The investigator and the subject could choose to cease the study treatment or withdraw at any time, respectively.
All patients had a urine-based pregnancy test at 3 weeks after documented ovulation and continued amenorrhea. They were followed-up with until an ultrasound could document the viability of pregnancy. Primary outcome measures were ovulation rate, single follicle formation and endometrial thickness, while secondary outcome measure was pregnancy rate. The patients were given only one cycle of treatment for the study.
2.3. Statistical Analysis
Data entry and statistical analyses were performed using SPSS version 18. Means and standard deviations for numerical variables and frequency and proportion for categorical variables are reported. Two-tailed independent t-test was used to compare means and proportion was compared with the Chi-Square test or Fisher’s exact test. A p value of <0.05 was considered significant. Multiple logistic regression analysis was performed to assess the association of Letrozole and Clomiphene citrate with the ovulation rate after controlling for confounders.
Simple logistic regression was used in univariate analysis as a screening in the selection of variables for further analysis. All variables with a p value less than 0.25 were selected for inclusion in multiple logistic regression analysis.
Multiple logistic regression was chosen as the dependent variable of the binary outcome. Level of significance was 5% and results had 95% confidence intervals. The independent variables were a mix of numerical and categorical variables. Backward and forward stepwise procedure was used for variable selection.

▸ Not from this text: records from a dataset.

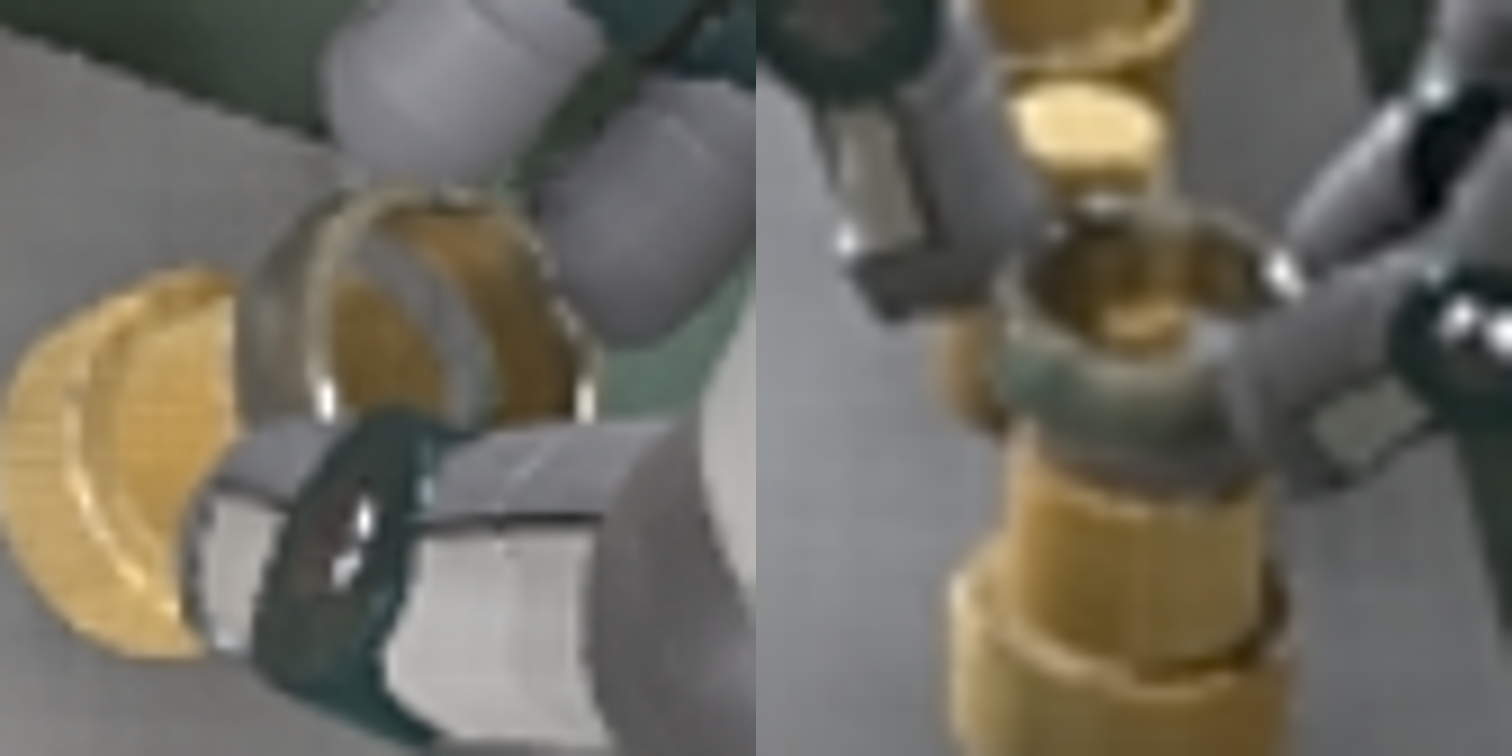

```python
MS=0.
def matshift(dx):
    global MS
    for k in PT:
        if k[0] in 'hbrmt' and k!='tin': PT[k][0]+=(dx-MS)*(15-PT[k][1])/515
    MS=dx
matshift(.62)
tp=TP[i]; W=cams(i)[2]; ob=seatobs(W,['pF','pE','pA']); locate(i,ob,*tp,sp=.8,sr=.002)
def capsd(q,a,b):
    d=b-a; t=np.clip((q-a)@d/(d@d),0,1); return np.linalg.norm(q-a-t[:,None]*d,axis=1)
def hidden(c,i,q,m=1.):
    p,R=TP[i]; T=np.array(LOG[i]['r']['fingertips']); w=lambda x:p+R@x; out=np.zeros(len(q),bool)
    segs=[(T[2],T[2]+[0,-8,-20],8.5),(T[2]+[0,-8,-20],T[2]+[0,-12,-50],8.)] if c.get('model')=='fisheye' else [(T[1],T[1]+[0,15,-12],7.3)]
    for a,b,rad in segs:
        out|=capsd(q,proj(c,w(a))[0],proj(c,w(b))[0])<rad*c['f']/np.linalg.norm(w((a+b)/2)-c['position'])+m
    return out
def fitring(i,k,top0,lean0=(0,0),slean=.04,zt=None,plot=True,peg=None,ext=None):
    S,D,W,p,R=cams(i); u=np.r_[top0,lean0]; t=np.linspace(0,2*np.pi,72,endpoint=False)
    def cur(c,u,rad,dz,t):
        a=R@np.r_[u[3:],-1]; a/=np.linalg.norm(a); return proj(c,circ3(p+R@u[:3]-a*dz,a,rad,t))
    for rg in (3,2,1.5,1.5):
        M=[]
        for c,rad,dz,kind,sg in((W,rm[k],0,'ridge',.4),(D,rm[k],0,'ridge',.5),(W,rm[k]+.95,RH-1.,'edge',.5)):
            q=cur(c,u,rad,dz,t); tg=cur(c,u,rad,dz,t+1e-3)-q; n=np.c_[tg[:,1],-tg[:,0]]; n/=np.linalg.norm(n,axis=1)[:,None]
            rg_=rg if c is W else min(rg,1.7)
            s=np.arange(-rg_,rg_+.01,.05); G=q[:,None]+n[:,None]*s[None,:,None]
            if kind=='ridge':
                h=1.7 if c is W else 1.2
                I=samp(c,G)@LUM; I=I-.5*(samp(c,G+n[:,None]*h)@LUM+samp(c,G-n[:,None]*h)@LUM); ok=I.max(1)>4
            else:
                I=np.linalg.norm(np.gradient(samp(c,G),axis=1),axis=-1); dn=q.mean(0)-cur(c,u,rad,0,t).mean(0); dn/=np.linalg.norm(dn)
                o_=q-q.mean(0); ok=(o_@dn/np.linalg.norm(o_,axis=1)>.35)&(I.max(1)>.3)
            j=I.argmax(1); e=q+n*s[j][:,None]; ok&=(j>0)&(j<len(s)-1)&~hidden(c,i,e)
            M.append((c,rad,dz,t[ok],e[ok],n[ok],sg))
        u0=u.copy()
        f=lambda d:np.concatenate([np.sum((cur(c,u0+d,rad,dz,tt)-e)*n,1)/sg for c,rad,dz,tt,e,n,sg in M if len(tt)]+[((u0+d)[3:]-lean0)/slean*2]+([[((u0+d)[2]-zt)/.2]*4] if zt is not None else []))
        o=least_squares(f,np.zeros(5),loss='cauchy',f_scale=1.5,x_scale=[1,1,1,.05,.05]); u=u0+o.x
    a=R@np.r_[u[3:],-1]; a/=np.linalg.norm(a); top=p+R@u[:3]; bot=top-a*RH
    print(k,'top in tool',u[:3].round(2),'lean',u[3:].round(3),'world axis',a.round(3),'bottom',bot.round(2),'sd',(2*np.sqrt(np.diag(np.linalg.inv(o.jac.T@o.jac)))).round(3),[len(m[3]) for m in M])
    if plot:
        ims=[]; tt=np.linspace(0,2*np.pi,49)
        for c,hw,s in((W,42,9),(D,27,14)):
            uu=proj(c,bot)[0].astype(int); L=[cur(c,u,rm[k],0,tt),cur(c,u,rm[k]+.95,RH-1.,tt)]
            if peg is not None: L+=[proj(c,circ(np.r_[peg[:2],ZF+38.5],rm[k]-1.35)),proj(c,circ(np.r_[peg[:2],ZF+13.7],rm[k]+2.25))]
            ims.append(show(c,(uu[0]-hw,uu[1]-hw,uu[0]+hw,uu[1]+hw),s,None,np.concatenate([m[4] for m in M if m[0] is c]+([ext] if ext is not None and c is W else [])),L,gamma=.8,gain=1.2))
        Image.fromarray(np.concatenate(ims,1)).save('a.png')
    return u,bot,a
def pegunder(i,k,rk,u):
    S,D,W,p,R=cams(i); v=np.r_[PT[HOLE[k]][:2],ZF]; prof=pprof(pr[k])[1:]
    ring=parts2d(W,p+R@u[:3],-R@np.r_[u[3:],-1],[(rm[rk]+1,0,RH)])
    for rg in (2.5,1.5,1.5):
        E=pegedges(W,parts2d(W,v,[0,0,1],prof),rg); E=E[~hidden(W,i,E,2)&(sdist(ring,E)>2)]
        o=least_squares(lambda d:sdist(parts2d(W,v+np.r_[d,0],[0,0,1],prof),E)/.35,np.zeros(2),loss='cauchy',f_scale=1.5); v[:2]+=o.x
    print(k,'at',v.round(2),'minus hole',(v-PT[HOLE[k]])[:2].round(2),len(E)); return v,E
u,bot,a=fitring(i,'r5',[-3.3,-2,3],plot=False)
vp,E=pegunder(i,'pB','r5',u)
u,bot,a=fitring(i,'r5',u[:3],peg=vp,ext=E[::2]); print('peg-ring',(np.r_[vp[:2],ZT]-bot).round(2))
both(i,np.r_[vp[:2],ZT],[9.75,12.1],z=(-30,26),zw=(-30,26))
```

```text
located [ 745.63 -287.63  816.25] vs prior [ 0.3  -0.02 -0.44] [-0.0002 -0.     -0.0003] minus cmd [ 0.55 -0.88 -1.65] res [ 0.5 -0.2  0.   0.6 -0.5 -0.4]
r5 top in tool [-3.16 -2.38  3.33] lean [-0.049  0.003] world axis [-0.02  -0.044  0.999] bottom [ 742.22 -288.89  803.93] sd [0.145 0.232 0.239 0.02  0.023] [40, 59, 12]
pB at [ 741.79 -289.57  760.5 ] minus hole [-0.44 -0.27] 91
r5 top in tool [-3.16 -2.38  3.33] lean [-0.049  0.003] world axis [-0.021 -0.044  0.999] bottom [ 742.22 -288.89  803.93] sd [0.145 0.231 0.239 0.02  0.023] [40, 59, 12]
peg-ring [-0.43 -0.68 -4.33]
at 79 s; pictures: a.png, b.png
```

Interactions between pairs of variables from all variables in the main effect model were checked. Findings in the final model were presented as an adjusted odds ratio (OR), its 95% confidence interval (CI) and corresponding p value.

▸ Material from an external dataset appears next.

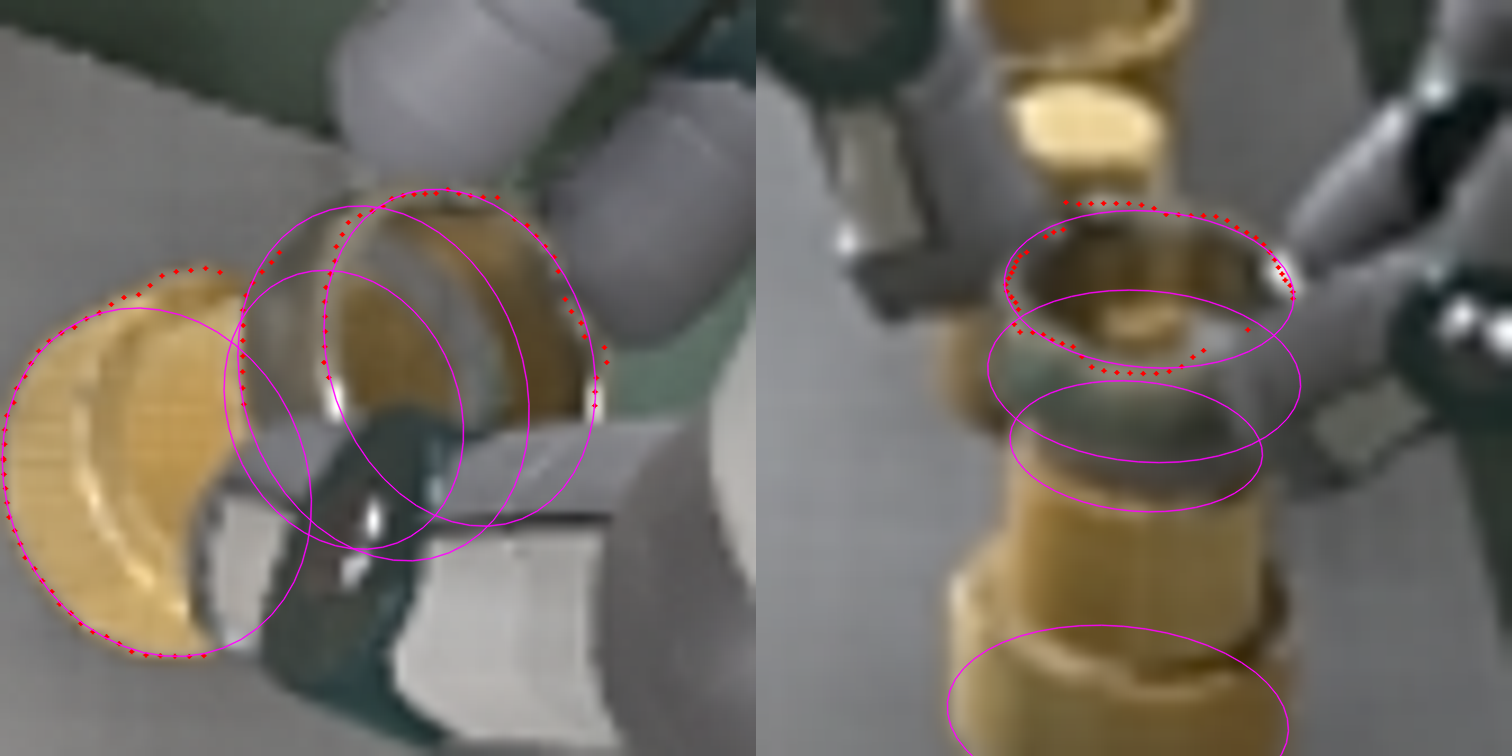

2.4. Approval by the Research and Ethics Committee
The protocol was approved by the Research and Ethical Committee, School of Medical Sciences, Universiti Sains Malaysia (ref: USMKK/PPP/JEPeM [(213.3.(11)], National Institutes of Health Approval For Conducting Research in The Ministry of Health Malaysia (NMRR-09- 893-3579) and Research and Ethical Committee, International Islamic University (ref: IIUM/ 305/ 20/4/10).

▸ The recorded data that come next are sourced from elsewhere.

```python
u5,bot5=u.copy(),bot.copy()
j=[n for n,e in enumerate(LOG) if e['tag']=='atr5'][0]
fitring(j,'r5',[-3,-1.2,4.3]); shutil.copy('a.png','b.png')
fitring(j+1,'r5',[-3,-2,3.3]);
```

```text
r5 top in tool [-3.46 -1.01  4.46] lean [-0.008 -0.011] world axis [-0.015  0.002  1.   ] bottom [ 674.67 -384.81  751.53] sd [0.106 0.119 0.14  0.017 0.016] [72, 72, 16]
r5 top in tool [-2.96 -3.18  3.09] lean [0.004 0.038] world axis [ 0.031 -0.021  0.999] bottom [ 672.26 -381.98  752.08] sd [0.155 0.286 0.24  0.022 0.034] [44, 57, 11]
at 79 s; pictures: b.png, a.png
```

Written informed consent was obtained from the participants of this study. A copy of the written consent is available for review by the Editor-in-Chief of this journal.
3. RESULT
Table 1 shows the characteristics of the 150 women who participated in the study. There were no significant differences noted with regard to socio-demographics, anthropometrics and duration of infertility between the studied groups, suggesting that they were homogenously distributed. The data were normally distributed.